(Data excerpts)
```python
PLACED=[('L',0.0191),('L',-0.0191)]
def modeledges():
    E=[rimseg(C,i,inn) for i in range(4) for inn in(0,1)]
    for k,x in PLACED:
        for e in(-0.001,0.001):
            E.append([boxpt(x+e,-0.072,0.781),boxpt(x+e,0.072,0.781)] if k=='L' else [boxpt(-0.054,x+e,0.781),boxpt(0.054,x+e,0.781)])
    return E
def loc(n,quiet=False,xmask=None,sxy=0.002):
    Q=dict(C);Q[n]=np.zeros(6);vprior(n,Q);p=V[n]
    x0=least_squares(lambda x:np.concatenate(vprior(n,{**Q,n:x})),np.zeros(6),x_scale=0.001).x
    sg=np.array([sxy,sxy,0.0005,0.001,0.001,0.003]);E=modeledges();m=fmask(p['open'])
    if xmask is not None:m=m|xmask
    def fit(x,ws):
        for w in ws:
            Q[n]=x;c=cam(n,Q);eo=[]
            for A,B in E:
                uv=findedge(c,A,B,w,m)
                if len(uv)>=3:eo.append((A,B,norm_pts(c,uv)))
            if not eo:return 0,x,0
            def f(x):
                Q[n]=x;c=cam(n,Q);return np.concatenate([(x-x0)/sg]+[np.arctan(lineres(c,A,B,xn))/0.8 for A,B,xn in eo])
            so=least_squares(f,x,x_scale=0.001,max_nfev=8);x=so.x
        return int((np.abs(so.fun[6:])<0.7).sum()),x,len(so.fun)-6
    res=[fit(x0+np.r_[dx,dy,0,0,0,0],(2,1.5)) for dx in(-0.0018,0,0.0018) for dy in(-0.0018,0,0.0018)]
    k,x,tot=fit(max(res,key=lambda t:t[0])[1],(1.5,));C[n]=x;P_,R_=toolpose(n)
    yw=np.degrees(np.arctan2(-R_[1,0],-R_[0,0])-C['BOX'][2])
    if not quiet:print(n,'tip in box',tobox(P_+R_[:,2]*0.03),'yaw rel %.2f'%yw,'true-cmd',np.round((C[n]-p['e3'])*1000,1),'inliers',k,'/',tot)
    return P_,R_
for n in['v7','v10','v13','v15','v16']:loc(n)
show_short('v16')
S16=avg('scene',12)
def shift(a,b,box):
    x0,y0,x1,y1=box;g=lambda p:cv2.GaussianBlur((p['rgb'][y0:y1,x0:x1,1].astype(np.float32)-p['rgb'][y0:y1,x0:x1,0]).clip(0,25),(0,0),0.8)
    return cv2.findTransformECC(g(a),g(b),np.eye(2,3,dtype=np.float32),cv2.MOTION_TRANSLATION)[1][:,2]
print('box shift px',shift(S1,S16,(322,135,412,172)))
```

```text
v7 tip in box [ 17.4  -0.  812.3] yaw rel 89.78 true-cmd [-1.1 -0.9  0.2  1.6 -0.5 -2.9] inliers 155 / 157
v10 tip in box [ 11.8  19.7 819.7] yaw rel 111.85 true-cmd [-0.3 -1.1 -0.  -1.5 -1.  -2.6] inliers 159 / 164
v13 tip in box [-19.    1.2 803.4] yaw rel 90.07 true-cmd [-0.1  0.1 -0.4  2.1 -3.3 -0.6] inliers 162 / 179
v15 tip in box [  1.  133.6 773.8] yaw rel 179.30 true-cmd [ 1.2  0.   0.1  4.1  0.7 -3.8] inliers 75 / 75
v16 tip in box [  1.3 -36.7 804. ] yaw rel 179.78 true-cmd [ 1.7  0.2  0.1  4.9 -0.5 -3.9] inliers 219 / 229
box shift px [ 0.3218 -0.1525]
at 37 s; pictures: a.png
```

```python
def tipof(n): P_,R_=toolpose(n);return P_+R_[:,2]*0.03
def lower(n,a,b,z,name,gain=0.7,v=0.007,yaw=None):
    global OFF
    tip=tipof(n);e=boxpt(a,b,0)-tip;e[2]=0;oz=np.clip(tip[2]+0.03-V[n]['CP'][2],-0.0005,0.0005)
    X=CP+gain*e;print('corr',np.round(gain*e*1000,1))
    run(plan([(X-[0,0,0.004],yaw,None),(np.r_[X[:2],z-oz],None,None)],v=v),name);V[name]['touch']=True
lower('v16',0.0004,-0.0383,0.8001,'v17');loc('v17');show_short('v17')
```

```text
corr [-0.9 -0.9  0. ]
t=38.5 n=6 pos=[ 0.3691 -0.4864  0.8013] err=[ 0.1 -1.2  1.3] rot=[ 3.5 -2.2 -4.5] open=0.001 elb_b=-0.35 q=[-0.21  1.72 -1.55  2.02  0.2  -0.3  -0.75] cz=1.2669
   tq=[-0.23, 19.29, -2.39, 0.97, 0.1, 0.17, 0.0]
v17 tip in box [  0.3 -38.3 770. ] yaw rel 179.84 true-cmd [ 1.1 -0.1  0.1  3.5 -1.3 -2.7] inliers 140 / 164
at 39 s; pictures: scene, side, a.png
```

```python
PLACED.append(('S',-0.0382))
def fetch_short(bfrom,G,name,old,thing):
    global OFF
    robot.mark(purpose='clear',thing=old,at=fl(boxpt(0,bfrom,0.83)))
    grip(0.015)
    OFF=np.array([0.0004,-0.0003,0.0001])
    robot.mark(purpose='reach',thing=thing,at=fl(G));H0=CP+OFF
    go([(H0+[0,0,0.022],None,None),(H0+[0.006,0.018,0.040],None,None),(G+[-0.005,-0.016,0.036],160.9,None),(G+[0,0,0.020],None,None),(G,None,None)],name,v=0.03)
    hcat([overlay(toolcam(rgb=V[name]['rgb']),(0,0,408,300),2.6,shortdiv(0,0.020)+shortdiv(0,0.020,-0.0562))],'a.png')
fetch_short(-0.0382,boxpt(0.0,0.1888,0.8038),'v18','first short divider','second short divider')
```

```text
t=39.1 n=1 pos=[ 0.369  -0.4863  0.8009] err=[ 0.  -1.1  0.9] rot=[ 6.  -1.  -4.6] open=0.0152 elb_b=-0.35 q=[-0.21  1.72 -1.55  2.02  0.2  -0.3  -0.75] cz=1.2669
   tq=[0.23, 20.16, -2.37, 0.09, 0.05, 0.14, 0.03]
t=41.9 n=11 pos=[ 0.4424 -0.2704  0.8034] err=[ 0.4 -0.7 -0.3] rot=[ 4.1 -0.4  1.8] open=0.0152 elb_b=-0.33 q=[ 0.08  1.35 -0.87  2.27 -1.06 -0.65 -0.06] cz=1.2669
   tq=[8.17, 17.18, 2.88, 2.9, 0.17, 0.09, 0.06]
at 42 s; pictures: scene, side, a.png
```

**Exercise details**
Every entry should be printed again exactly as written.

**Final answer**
```python
PLACED=[('L',0.0191),('L',-0.0191)]
def modeledges():
    E=[rimseg(C,i,inn) for i in range(4) for inn in(0,1)]
    for k,x in PLACED:
        for e in(-0.001,0.001):
            E.append([boxpt(x+e,-0.072,0.781),boxpt(x+e,0.072,0.781)] if k=='L' else [boxpt(-0.054,x+e,0.781),boxpt(0.054,x+e,0.781)])
    return E
def loc(n,quiet=False,xmask=None,sxy=0.002):
    Q=dict(C);Q[n]=np.zeros(6);vprior(n,Q);p=V[n]
    x0=least_squares(lambda x:np.concatenate(vprior(n,{**Q,n:x})),np.zeros(6),x_scale=0.001).x
    sg=np.array([sxy,sxy,0.0005,0.001,0.001,0.003]);E=modeledges();m=fmask(p['open'])
    if xmask is not None:m=m|xmask
    def fit(x,ws):
        for w in ws:
            Q[n]=x;c=cam(n,Q);eo=[]
            for A,B in E:
                uv=findedge(c,A,B,w,m)
                if len(uv)>=3:eo.append((A,B,norm_pts(c,uv)))
            if not eo:return 0,x,0
            def f(x):
                Q[n]=x;c=cam(n,Q);return np.concatenate([(x-x0)/sg]+[np.arctan(lineres(c,A,B,xn))/0.8 for A,B,xn in eo])
            so=least_squares(f,x,x_scale=0.001,max_nfev=8);x=so.x
        return int((np.abs(so.fun[6:])<0.7).sum()),x,len(so.fun)-6
    res=[fit(x0+np.r_[dx,dy,0,0,0,0],(2,1.5)) for dx in(-0.0018,0,0.0018) for dy in(-0.0018,0,0.0018)]
    k,x,tot=fit(max(res,key=lambda t:t[0])[1],(1.5,));C[n]=x;P_,R_=toolpose(n)
    yw=np.degrees(np.arctan2(-R_[1,0],-R_[0,0])-C['BOX'][2])
    if not quiet:print(n,'tip in box',tobox(P_+R_[:,2]*0.03),'yaw rel %.2f'%yw,'true-cmd',np.round((C[n]-p['e3'])*1000,1),'inliers',k,'/',tot)
    return P_,R_
for n in['v7','v10','v13','v15','v16']:loc(n)
show_short('v16')
S16=avg('scene',12)
def shift(a,b,box):
    x0,y0,x1,y1=box;g=lambda p:cv2.GaussianBlur((p['rgb'][y0:y1,x0:x1,1].astype(np.float32)-p['rgb'][y0:y1,x0:x1,0]).clip(0,25),(0,0),0.8)
    return cv2.findTransformECC(g(a),g(b),np.eye(2,3,dtype=np.float32),cv2.MOTION_TRANSLATION)[1][:,2]
print('box shift px',shift(S1,S16,(322,135,412,172)))
```

```text
v7 tip in box [ 17.4  -0.  812.3] yaw rel 89.78 true-cmd [-1.1 -0.9  0.2  1.6 -0.5 -2.9] inliers 155 / 157
v10 tip in box [ 11.8  19.7 819.7] yaw rel 111.85 true-cmd [-0.3 -1.1 -0.  -1.5 -1.  -2.6] inliers 159 / 164
v13 tip in box [-19.    1.2 803.4] yaw rel 90.07 true-cmd [-0.1  0.1 -0.4  2.1 -3.3 -0.6] inliers 162 / 179
v15 tip in box [  1.  133.6 773.8] yaw rel 179.30 true-cmd [ 1.2  0.   0.1  4.1  0.7 -3.8] inliers 75 / 75
v16 tip in box [  1.3 -36.7 804. ] yaw rel 179.78 true-cmd [ 1.7  0.2  0.1  4.9 -0.5 -3.9] inliers 219 / 229
box shift px [ 0.3218 -0.1525]
at 37 s; pictures: a.png
```

```python
def tipof(n): P_,R_=toolpose(n);return P_+R_[:,2]*0.03
def lower(n,a,b,z,name,gain=0.7,v=0.007,yaw=None):
    global OFF
    tip=tipof(n);e=boxpt(a,b,0)-tip;e[2]=0;oz=np.clip(tip[2]+0.03-V[n]['CP'][2],-0.0005,0.0005)
    X=CP+gain*e;print('corr',np.round(gain*e*1000,1))
    run(plan([(X-[0,0,0.004],yaw,None),(np.r_[X[:2],z-oz],None,None)],v=v),name);V[name]['touch']=True
lower('v16',0.0004,-0.0383,0.8001,'v17');loc('v17');show_short('v17')
```

```text
corr [-0.9 -0.9  0. ]
t=38.5 n=6 pos=[ 0.3691 -0.4864  0.8013] err=[ 0.1 -1.2  1.3] rot=[ 3.5 -2.2 -4.5] open=0.001 elb_b=-0.35 q=[-0.21  1.72 -1.55  2.02  0.2  -0.3  -0.75] cz=1.2669
   tq=[-0.23, 19.29, -2.39, 0.97, 0.1, 0.17, 0.0]
v17 tip in box [  0.3 -38.3 770. ] yaw rel 179.84 true-cmd [ 1.1 -0.1  0.1  3.5 -1.3 -2.7] inliers 140 / 164
at 39 s; pictures: scene, side, a.png
```

```python
PLACED.append(('S',-0.0382))
def fetch_short(bfrom,G,name,old,thing):
    global OFF
    robot.mark(purpose='clear',thing=old,at=fl(boxpt(0,bfrom,0.83)))
    grip(0.015)
    OFF=np.array([0.0004,-0.0003,0.0001])
    robot.mark(purpose='reach',thing=thing,at=fl(G));H0=CP+OFF
    go([(H0+[0,0,0.022],None,None),(H0+[0.006,0.018,0.040],None,None),(G+[-0.005,-0.016,0.036],160.9,None),(G+[0,0,0.020],None,None),(G,None,None)],name,v=0.03)
    hcat([overlay(toolcam(rgb=V[name]['rgb']),(0,0,408,300),2.6,shortdiv(0,0.020)+shortdiv(0,0.020,-0.0562))],'a.png')
fetch_short(-0.0382,boxpt(0.0,0.1888,0.8038),'v18','first short divider','second short divider')
```

```text
t=39.1 n=1 pos=[ 0.369  -0.4863  0.8009] err=[ 0.  -1.1  0.9] rot=[ 6.  -1.  -4.6] open=0.0152 elb_b=-0.35 q=[-0.21  1.72 -1.55  2.02  0.2  -0.3  -0.75] cz=1.2669
   tq=[0.23, 20.16, -2.37, 0.09, 0.05, 0.14, 0.03]
t=41.9 n=11 pos=[ 0.4424 -0.2704  0.8034] err=[ 0.4 -0.7 -0.3] rot=[ 4.1 -0.4  1.8] open=0.0152 elb_b=-0.33 q=[ 0.08  1.35 -0.87  2.27 -1.06 -0.65 -0.06] cz=1.2669
   tq=[8.17, 17.18, 2.88, 2.9, 0.17, 0.09, 0.06]
at 42 s; pictures: scene, side, a.png
```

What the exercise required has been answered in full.